I was saddened to read that that Sears Holdings (owner of Sears and Kmart) is on life support and may not survive. That’s what the company itself admitted in its annual report earlier this year in which it bluntly declared there is “substantial doubt” that it will be able to continue operations. Today, industry analysts say bankruptcy may be just days away. If so, it’s been a long lingering death spiral for the former retail giant. Going out, not with a bang, but with a sad whimper.
Sears was at one point America’s largest retailer and its largest employer. But its decline goes back decades, well before the growth of online shopping that threatens traditional brick-and-mortar retailers today.
Sears and Kmart merged to form Sears Holdings in 2005 when they had 3,500 U.S. stores between them. A long series of store closings has left it with fewer than 900 today.
In July, Sears closed its last store in Chicago, once its hometown.
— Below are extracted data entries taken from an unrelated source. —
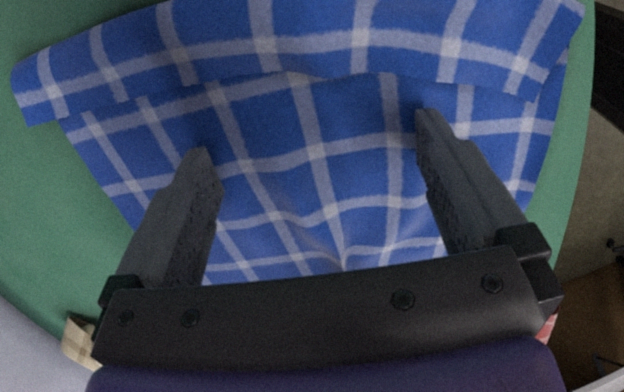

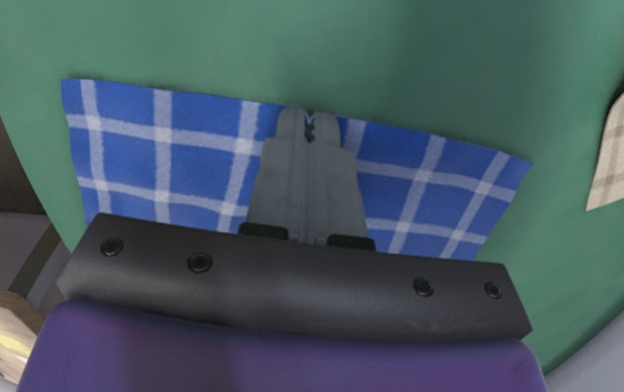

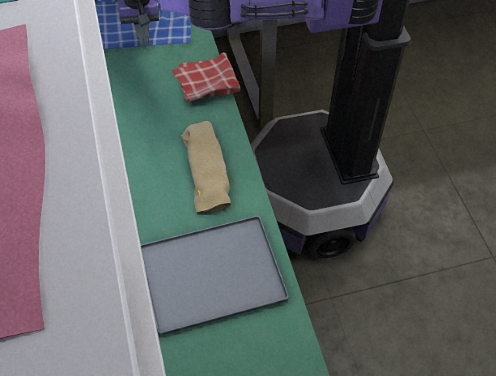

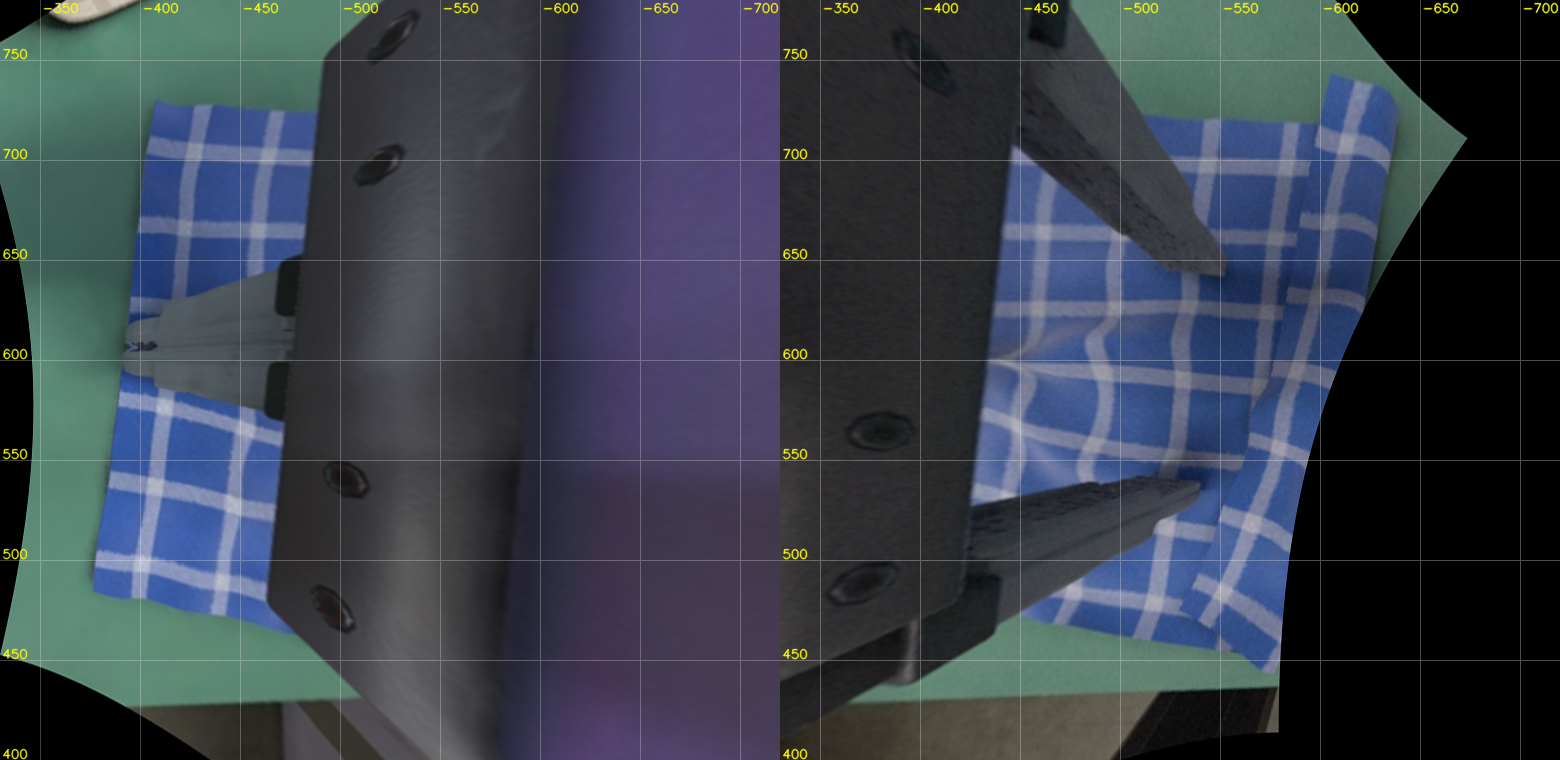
The company recently announced another 46 store closings that will take place just before the start of the holiday shopping period.
Sears and Kmart had 89,000 employees as of Feb. 3 of this year, according to a company filing. That’s down from 317,000 U.S. employees in early 2006, soon after the merger. It has lost $11.7 billion since 2010, its last profitable year.
These are just the latest chapters in the sad saga of what was formerly known as Sears, Roebuck & Company, founded in Chicago in 1893 (poor Mr. Roebuck was unceremoniously dumped from the company name in 1980 when it became Sears Merchandise Group).
Sears is all about loyalty and iconic Chicago values. We Skonings have always been a Sears family. Dad spent his entire career as a Sears executive, rising through the ranks to become Vice President of Real Estate and Construction in which position he was responsible for the construction of what was then known as the Sears Tower. To our family and many others, it will always be known that way.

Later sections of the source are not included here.